И еще было известно, что по приезде в Херсон Володя влюбился в делопроизводительницу оперотдела Соню Агинскую, разбитную девицу, принимавшую ухаживания многих его товарищей. В короткий срок Володя отвадил всех ее ухажеров, а самого нахального, Шурку Коробкова - форсуна и сердцееда, - который допустил непочтительное замечание по адресу Сони, так притиснул в общежитии, что навсегда отбил у него охоту распространяться о своих любовных победах и еще заставил плакать из-за разорванной рубахи.
Таков был Володя Храмзов.

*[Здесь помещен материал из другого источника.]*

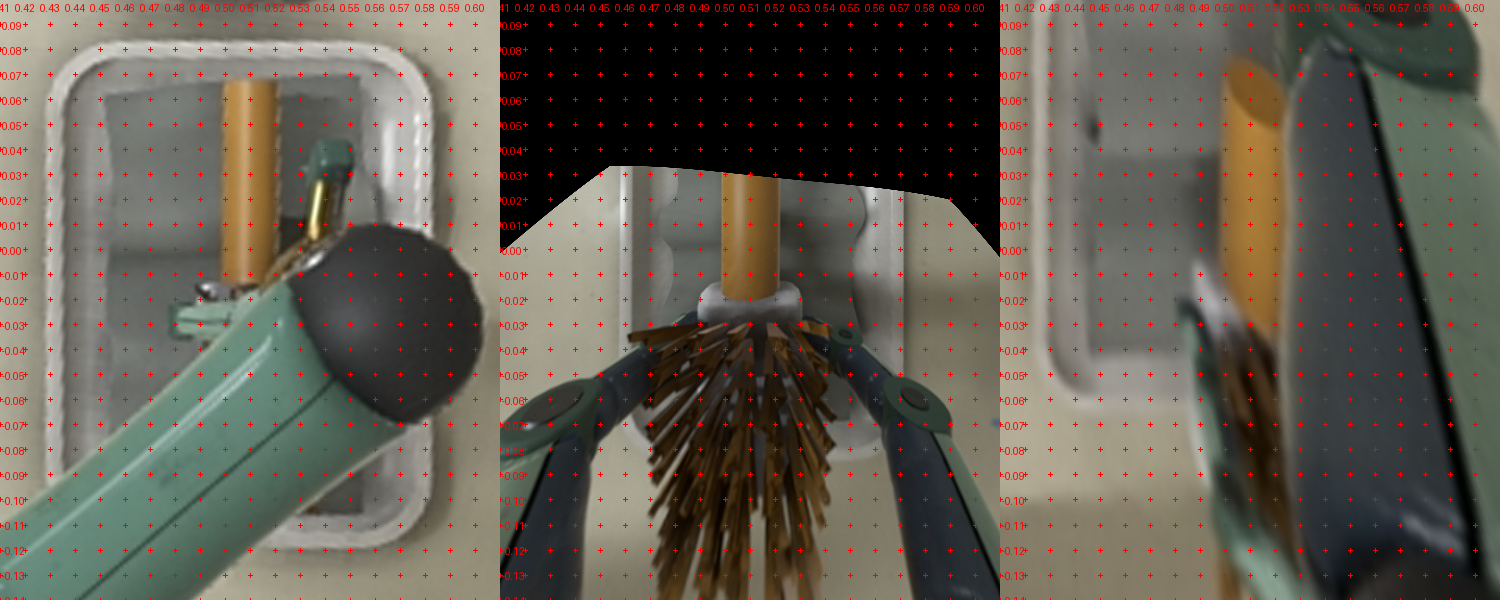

И хотя его приезд означал, что Величко не слишком уверен в том, что Алексей способен самостоятельно справиться с возложенным на него заданием, Алексей тем не менее был доволен: Володя не подведет, на такого можно положиться.
Вот про Илларионова этого нельзя было сказать.
Мужчина он был видный: бледный, с лихим зачесом вьющихся желтоватых волос, с горящими маленькими глазами, задвинутыми глубоко и куда-то вверх, отчего всегда казалось, что смотрит он исподлобья. Выражаться Илларионов любил учено, пышными, многословными фразами, имел маузер с серебряной насечкой и даже во время операции не выпускал изо рта прямой трубки с золотым ободком. Человек, без сомнения, смелый, но резкий и самоуверенный, Илларионов вносил в работу ненужную нервозность, был склонен к скороспелым и не всегда оправданным решениям. В работе он любил размах, шум, широкую гласность в отношении каждой проведенной операции. "Чтоб знали, - говорил он, - не дремлет чека!.." Кое-кому из товарищей это нравилось. Но у Алексея начальник группы вызывал глухое чувство недоверия, и не потому, что он сомневался в его честности, а, скорее, из-за собственной врожденной сдержанности. Илларионов тоже недолюбливал Алексея: как и все люди подобного рода, он чутко улавливал отношение к нему окружающих.